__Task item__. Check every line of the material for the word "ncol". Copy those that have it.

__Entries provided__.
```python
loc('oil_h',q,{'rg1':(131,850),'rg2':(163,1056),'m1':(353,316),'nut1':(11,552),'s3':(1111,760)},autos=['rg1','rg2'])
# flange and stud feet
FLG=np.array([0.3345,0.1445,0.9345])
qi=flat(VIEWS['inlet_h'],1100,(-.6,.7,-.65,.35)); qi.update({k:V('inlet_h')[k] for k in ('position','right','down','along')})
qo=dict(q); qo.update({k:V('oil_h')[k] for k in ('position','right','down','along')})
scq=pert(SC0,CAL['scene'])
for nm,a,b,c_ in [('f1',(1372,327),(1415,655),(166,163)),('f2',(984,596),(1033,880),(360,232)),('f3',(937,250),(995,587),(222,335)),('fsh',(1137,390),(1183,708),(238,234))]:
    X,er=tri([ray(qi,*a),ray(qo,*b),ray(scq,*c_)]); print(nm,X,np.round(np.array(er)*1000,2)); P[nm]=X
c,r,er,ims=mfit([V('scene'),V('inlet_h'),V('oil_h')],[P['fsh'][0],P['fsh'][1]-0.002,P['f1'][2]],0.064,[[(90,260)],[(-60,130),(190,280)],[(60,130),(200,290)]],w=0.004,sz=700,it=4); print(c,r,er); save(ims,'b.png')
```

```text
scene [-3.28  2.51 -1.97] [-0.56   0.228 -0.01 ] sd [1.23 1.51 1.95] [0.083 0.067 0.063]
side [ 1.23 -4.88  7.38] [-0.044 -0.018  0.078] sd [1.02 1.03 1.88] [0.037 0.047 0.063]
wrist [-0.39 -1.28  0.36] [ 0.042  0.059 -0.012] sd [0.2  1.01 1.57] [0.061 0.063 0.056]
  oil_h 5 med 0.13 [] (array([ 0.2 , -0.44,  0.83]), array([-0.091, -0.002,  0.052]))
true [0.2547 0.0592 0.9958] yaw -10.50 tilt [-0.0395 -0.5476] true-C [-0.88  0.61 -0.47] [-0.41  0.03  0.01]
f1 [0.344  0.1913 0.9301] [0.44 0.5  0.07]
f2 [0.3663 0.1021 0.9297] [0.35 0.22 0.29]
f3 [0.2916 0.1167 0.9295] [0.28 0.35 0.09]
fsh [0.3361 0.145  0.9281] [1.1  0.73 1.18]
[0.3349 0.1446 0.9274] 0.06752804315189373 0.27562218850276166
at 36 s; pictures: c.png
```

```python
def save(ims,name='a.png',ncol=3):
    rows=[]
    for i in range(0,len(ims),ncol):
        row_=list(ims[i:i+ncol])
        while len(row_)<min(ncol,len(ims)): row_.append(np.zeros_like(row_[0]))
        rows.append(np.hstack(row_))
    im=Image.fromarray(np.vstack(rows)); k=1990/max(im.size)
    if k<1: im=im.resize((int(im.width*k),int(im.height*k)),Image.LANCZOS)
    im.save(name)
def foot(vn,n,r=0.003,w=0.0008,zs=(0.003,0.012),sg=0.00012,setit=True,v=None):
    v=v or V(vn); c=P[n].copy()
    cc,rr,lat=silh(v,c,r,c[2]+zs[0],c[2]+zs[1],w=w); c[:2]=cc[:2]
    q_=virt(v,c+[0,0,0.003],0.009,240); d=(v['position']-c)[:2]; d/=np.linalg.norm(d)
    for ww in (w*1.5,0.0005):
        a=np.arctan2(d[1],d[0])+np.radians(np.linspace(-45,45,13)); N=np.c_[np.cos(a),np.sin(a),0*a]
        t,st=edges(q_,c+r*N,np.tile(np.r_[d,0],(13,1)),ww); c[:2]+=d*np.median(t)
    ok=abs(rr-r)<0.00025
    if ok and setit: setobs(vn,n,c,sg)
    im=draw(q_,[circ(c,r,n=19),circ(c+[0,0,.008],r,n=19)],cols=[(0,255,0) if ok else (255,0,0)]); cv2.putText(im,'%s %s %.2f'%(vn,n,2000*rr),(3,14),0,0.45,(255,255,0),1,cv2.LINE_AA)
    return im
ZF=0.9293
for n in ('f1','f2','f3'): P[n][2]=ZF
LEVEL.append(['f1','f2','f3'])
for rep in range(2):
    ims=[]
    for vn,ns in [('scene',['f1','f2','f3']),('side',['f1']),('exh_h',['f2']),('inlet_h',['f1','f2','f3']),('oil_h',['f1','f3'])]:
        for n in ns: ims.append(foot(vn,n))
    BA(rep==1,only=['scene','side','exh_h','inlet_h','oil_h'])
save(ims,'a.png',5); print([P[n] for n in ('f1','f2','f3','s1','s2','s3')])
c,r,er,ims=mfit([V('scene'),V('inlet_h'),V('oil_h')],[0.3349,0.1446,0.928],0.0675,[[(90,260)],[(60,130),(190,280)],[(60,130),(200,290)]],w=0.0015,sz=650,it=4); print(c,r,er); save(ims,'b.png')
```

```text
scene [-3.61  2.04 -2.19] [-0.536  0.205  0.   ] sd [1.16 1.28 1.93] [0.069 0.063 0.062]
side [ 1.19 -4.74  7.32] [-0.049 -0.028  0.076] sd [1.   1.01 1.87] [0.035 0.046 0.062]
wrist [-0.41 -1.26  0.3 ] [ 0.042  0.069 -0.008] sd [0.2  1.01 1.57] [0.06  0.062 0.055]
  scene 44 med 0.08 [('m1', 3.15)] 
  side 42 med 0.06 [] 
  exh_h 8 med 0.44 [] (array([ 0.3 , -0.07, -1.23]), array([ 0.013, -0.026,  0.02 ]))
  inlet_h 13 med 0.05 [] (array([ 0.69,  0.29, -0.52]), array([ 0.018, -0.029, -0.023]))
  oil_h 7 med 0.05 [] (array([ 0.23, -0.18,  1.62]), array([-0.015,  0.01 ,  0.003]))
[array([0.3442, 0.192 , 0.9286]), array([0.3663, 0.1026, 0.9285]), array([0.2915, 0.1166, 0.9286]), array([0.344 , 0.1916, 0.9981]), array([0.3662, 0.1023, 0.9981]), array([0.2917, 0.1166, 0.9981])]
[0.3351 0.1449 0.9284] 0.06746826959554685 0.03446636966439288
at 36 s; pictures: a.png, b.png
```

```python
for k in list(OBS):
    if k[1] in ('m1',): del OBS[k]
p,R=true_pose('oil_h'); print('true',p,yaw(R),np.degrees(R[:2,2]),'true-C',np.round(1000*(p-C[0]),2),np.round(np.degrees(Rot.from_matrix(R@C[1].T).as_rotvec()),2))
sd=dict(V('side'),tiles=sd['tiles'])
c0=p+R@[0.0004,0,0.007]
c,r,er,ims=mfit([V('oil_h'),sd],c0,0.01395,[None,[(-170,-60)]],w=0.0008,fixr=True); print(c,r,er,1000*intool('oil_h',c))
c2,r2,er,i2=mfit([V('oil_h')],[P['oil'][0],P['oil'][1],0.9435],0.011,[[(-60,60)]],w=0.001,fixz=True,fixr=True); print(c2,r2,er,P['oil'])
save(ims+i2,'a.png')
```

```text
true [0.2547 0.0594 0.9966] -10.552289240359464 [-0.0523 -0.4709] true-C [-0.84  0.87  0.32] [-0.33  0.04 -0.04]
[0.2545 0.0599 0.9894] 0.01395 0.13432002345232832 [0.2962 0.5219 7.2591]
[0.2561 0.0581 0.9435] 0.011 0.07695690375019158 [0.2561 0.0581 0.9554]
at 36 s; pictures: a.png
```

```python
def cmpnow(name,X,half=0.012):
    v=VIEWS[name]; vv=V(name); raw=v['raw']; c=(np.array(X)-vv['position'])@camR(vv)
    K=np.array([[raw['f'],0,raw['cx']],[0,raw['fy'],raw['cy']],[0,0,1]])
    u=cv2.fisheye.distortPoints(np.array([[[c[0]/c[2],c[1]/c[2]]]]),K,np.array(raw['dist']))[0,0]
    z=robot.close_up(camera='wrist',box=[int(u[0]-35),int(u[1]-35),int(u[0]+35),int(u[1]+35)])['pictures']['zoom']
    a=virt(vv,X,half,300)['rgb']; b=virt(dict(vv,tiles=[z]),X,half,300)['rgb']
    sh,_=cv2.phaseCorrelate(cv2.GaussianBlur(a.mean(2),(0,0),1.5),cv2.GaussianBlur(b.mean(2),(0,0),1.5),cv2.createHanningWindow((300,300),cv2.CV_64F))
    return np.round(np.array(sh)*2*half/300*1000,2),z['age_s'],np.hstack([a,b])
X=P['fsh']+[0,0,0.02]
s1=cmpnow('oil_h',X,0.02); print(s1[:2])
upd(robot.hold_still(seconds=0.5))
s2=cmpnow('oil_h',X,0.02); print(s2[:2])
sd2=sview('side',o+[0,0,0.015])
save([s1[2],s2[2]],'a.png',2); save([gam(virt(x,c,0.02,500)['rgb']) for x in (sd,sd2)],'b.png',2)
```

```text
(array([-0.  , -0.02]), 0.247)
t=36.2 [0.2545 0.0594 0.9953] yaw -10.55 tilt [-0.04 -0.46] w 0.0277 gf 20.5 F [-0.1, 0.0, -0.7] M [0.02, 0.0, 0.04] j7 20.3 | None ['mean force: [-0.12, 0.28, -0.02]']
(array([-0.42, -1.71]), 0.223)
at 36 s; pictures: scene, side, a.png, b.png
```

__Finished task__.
def save(ims,name='a.png',ncol=3):
    for i in range(0,len(ims),ncol):
        row_=list(ims[i:i+ncol])
        while len(row_)<min(ncol,len(ims)): row_.append(np.zeros_like(row_[0]))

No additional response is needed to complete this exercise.